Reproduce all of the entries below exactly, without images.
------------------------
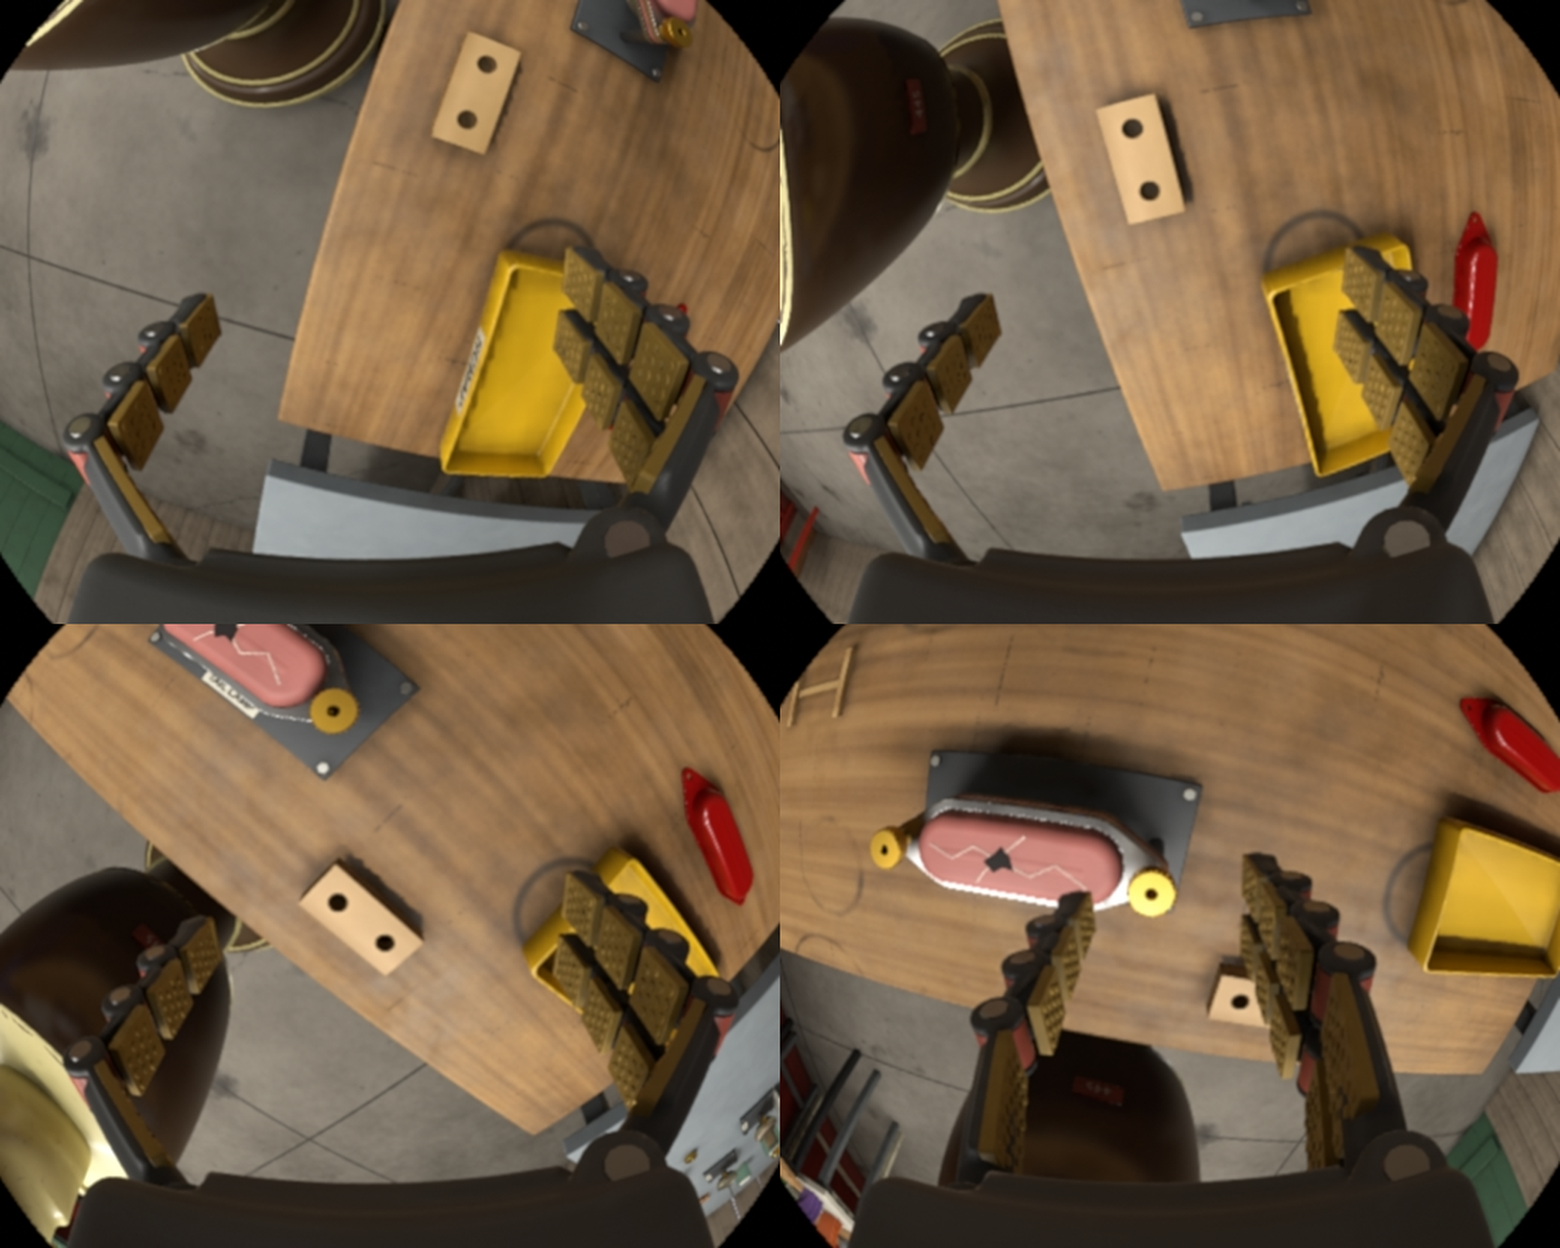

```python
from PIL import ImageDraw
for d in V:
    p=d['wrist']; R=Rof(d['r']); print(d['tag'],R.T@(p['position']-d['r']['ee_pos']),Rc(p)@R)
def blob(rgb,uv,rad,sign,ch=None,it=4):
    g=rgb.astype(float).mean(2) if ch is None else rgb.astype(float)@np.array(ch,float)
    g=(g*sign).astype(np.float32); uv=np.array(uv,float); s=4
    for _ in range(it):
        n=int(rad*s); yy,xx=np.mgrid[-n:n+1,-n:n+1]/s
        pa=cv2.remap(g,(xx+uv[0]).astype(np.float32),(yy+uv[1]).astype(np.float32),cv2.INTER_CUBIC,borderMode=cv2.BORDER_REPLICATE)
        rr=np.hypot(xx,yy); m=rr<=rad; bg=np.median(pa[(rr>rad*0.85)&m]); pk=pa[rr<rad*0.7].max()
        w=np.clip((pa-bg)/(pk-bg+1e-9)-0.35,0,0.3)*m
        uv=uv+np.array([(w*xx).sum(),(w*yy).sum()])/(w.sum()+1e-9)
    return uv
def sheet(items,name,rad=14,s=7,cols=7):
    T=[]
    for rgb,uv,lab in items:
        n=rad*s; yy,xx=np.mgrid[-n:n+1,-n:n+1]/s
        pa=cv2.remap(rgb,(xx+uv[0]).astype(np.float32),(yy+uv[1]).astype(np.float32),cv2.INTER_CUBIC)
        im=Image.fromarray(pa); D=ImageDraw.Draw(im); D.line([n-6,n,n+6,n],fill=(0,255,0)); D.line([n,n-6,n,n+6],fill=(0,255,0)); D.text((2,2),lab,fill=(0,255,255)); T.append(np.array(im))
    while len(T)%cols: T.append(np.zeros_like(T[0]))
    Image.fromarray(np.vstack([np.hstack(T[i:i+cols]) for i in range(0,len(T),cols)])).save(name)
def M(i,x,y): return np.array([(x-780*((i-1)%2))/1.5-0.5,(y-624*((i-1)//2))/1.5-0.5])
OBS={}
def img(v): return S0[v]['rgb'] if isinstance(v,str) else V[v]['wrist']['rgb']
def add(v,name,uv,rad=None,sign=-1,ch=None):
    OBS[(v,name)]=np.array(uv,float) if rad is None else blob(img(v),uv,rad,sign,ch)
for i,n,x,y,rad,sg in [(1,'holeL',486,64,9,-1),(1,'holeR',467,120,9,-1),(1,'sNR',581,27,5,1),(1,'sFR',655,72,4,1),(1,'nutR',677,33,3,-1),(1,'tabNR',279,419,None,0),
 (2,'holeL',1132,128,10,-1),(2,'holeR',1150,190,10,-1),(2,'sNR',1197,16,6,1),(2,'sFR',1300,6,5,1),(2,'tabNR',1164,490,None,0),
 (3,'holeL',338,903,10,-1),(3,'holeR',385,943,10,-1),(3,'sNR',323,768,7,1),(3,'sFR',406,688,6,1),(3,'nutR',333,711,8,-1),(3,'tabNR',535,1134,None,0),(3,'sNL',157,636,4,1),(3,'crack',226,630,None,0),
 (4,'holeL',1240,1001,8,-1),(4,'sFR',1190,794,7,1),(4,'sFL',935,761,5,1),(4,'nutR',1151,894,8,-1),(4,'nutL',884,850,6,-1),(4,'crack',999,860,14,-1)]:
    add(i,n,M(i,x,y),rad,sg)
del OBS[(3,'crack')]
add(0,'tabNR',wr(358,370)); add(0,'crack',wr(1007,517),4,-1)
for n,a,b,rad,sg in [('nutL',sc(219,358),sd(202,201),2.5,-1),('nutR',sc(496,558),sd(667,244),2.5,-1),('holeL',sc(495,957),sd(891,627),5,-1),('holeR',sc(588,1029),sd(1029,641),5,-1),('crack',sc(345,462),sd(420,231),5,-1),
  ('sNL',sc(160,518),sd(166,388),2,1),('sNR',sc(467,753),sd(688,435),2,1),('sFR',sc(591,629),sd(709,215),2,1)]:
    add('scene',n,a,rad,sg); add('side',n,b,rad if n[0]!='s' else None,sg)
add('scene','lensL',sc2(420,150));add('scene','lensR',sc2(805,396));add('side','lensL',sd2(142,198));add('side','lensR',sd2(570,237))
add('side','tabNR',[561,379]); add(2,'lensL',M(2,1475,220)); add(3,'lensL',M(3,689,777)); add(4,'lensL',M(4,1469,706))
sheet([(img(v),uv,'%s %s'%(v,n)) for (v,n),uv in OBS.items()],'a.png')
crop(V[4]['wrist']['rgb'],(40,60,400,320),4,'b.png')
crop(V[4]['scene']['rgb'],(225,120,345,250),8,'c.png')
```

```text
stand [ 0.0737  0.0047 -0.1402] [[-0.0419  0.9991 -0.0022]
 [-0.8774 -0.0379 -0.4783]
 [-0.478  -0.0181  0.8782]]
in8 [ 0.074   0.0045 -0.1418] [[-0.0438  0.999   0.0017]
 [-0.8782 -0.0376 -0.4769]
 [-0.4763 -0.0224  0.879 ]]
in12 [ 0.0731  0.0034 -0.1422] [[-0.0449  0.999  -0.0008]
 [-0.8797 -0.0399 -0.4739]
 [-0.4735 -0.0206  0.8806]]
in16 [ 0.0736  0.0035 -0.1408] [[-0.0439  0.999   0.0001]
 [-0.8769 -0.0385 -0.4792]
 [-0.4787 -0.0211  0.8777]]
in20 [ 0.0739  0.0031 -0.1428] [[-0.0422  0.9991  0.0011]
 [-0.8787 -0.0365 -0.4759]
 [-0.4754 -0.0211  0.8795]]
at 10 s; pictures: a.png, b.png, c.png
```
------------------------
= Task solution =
```python
from PIL import ImageDraw
for d in V:
    p=d['wrist']; R=Rof(d['r']); print(d['tag'],R.T@(p['position']-d['r']['ee_pos']),Rc(p)@R)
def blob(rgb,uv,rad,sign,ch=None,it=4):
    g=rgb.astype(float).mean(2) if ch is None else rgb.astype(float)@np.array(ch,float)
    g=(g*sign).astype(np.float32); uv=np.array(uv,float); s=4
    for _ in range(it):
        n=int(rad*s); yy,xx=np.mgrid[-n:n+1,-n:n+1]/s
        pa=cv2.remap(g,(xx+uv[0]).astype(np.float32),(yy+uv[1]).astype(np.float32),cv2.INTER_CUBIC,borderMode=cv2.BORDER_REPLICATE)
        rr=np.hypot(xx,yy); m=rr<=rad; bg=np.median(pa[(rr>rad*0.85)&m]); pk=pa[rr<rad*0.7].max()
        w=np.clip((pa-bg)/(pk-bg+1e-9)-0.35,0,0.3)*m
        uv=uv+np.array([(w*xx).sum(),(w*yy).sum()])/(w.sum()+1e-9)
    return uv
def sheet(items,name,rad=14,s=7,cols=7):
    T=[]
    for rgb,uv,lab in items:
        n=rad*s; yy,xx=np.mgrid[-n:n+1,-n:n+1]/s
        pa=cv2.remap(rgb,(xx+uv[0]).astype(np.float32),(yy+uv[1]).astype(np.float32),cv2.INTER_CUBIC)
        im=Image.fromarray(pa); D=ImageDraw.Draw(im); D.line([n-6,n,n+6,n],fill=(0,255,0)); D.line([n,n-6,n,n+6],fill=(0,255,0)); D.text((2,2),lab,fill=(0,255,255)); T.append(np.array(im))
    while len(T)%cols: T.append(np.zeros_like(T[0]))
    Image.fromarray(np.vstack([np.hstack(T[i:i+cols]) for i in range(0,len(T),cols)])).save(name)
def M(i,x,y): return np.array([(x-780*((i-1)%2))/1.5-0.5,(y-624*((i-1)//2))/1.5-0.5])
OBS={}
def img(v): return S0[v]['rgb'] if isinstance(v,str) else V[v]['wrist']['rgb']
def add(v,name,uv,rad=None,sign=-1,ch=None):
    OBS[(v,name)]=np.array(uv,float) if rad is None else blob(img(v),uv,rad,sign,ch)
for i,n,x,y,rad,sg in [(1,'holeL',486,64,9,-1),(1,'holeR',467,120,9,-1),(1,'sNR',581,27,5,1),(1,'sFR',655,72,4,1),(1,'nutR',677,33,3,-1),(1,'tabNR',279,419,None,0),
 (2,'holeL',1132,128,10,-1),(2,'holeR',1150,190,10,-1),(2,'sNR',1197,16,6,1),(2,'sFR',1300,6,5,1),(2,'tabNR',1164,490,None,0),
 (3,'holeL',338,903,10,-1),(3,'holeR',385,943,10,-1),(3,'sNR',323,768,7,1),(3,'sFR',406,688,6,1),(3,'nutR',333,711,8,-1),(3,'tabNR',535,1134,None,0),(3,'sNL',157,636,4,1),(3,'crack',226,630,None,0),
 (4,'holeL',1240,1001,8,-1),(4,'sFR',1190,794,7,1),(4,'sFL',935,761,5,1),(4,'nutR',1151,894,8,-1),(4,'nutL',884,850,6,-1),(4,'crack',999,860,14,-1)]:
    add(i,n,M(i,x,y),rad,sg)
del OBS[(3,'crack')]
add(0,'tabNR',wr(358,370)); add(0,'crack',wr(1007,517),4,-1)
for n,a,b,rad,sg in [('nutL',sc(219,358),sd(202,201),2.5,-1),('nutR',sc(496,558),sd(667,244),2.5,-1),('holeL',sc(495,957),sd(891,627),5,-1),('holeR',sc(588,1029),sd(1029,641),5,-1),('crack',sc(345,462),sd(420,231),5,-1),
  ('sNL',sc(160,518),sd(166,388),2,1),('sNR',sc(467,753),sd(688,435),2,1),('sFR',sc(591,629),sd(709,215),2,1)]:
    add('scene',n,a,rad,sg); add('side',n,b,rad if n[0]!='s' else None,sg)
add('scene','lensL',sc2(420,150));add('scene','lensR',sc2(805,396));add('side','lensL',sd2(142,198));add('side','lensR',sd2(570,237))
add('side','tabNR',[561,379]); add(2,'lensL',M(2,1475,220)); add(3,'lensL',M(3,689,777)); add(4,'lensL',M(4,1469,706))
sheet([(img(v),uv,'%s %s'%(v,n)) for (v,n),uv in OBS.items()],'a.png')
crop(V[4]['wrist']['rgb'],(40,60,400,320),4,'b.png')
crop(V[4]['scene']['rgb'],(225,120,345,250),8,'c.png')
```

```text
stand [ 0.0737  0.0047 -0.1402] [[-0.0419  0.9991 -0.0022]
 [-0.8774 -0.0379 -0.4783]
 [-0.478  -0.0181  0.8782]]
in8 [ 0.074   0.0045 -0.1418] [[-0.0438  0.999   0.0017]
 [-0.8782 -0.0376 -0.4769]
 [-0.4763 -0.0224  0.879 ]]
in12 [ 0.0731  0.0034 -0.1422] [[-0.0449  0.999  -0.0008]
 [-0.8797 -0.0399 -0.4739]
 [-0.4735 -0.0206  0.8806]]
in16 [ 0.0736  0.0035 -0.1408] [[-0.0439  0.999   0.0001]
 [-0.8769 -0.0385 -0.4792]
 [-0.4787 -0.0211  0.8777]]
in20 [ 0.0739  0.0031 -0.1428] [[-0.0422  0.9991  0.0011]
 [-0.8787 -0.0365 -0.4759]
 [-0.4754 -0.0211  0.8795]]
at 10 s; pictures: a.png, b.png, c.png
```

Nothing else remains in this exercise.